The idea was completely preposterous that the force might be invisible. Indeed, Newton thought it so absurd that he tried later to disprove his own conclusions, believing them to be occult like, not science.

Curiosity and creativity are in unlimited supply. Whilst we tend to think that “everything’s been solved”, we are far, far, far from such an absurd claim. Just look at how many of our tools are ridiculously lacking in innovation, like the dumb word processor. Putting aside reasons for the lack of strategic innovation (e.g. due to skewed markets), the list of problems to solve is endless. Moreover, we live in a golden age where knowledge is in abundance, tools are free, and so on. For my kids (whom we homeschooled), we forbade the use of the term “I’m bored”.

As such, the notion of protecting knowledge and ideas is ridiculous. Anyone who works for me is encouraged to have ideas and my goal is always to mentor them to do their best work.

There is simply too much to be discovered and one of the hardest achievements is to free one’s self of the shackles of conventional wisdoms. Why not amplify such efforts by encouraging intellectual freedom and the pursuit of excellence.
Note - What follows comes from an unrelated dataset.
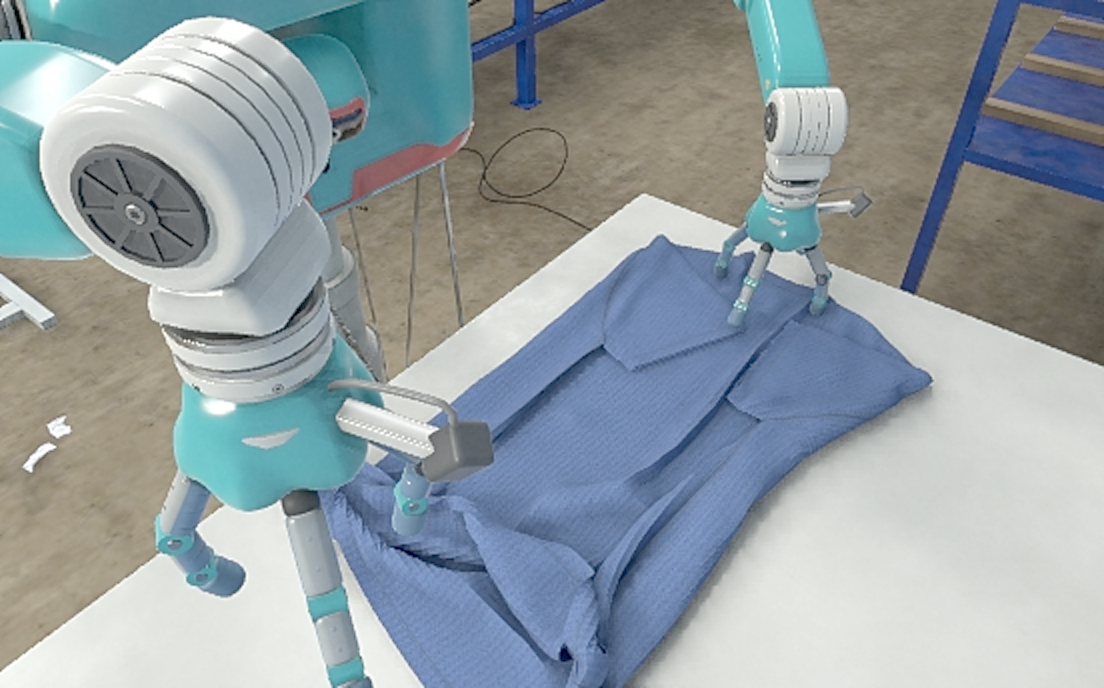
But there is another side to the encouragement and mentoring of others.

Moving into the spiritual realm, I have an unshakeable sense of duty to put good out into the world. This is why I strive to help others to do their best works regardless of how it benefits myself. Of course, in work, I aim for a sweet spot whereby someone doing their best work overlaps with the goals of the team. And, one has to be pragmatic. 

This is a commitment I take seriously: doing the best work.

This includes doing the best work for the client.

The benchmark I always have is that whatever I am doing, I could stand in front of the CEO and justify it as in the interests of the company. This is the standard I try to keep in the front of my mind so as not to fall into some localized political trap of making moves in some career-advancing sense.

Put bluntly, I have never sought to advance my career. I stick to the principles outlined above and go wherever they take me.

I believe in polymathy as a wholesome approach to life. You’d think that as a technologist, I spent most of my time teaching my kids how to code. I did not. Besides, most of the effort teaching my kids was teaching them how to teach themselves, and each other, especially via first-principles thinking. But in terms of hands-on interventions, I’d say I spent more time reading literature and building stuff together than we did doing tech stuff.

I saw the overarching goal was to encourage enthusiasm and creativity. As such, one should be able to find satisfaction in any subject through the lens of curiosity. When visiting the book store, we would pick up magazines about unfamiliar subjects and try to decode their patterns and motivations. This was not just a method to keep an open mind, but a recognition that many of the greatest ideas in history came about via synthesis and applied pattern recognition.

Above all else, and perhaps as a conclusion to my philosophical outlook, the pursuit of first principles extends to an attitude that wherever possible, one should be attempting to build levers if one is privileged to have the opportunity to do so. Don’t build a single AI app when you can build a lever to build a thousand. That could be via inspiring someone else to take up the baton and become the next Newton, or via the exploration of first principles that reveal a lever design versus a point solution.

In life, we are often playing chess, so to speak. You can learn the moves, but you’ll never get far without learning strategies, which are a type of lever. If you build levers, you are always, in some sense, building for a scalable and better future, even if you spend most of your time, as I try to do, living in the moment, grateful for every day on this planet, every cup of tea shared with a loved one or friend, every new discovery that comes my way.

Above all else, I believe in caring: about each other, about craft, about opportunity, about life.

Everything worthwhile falls from caring and curiosity.

I care about your time, so thank you if you got this far. I hope my words provided something more than the time spent reading.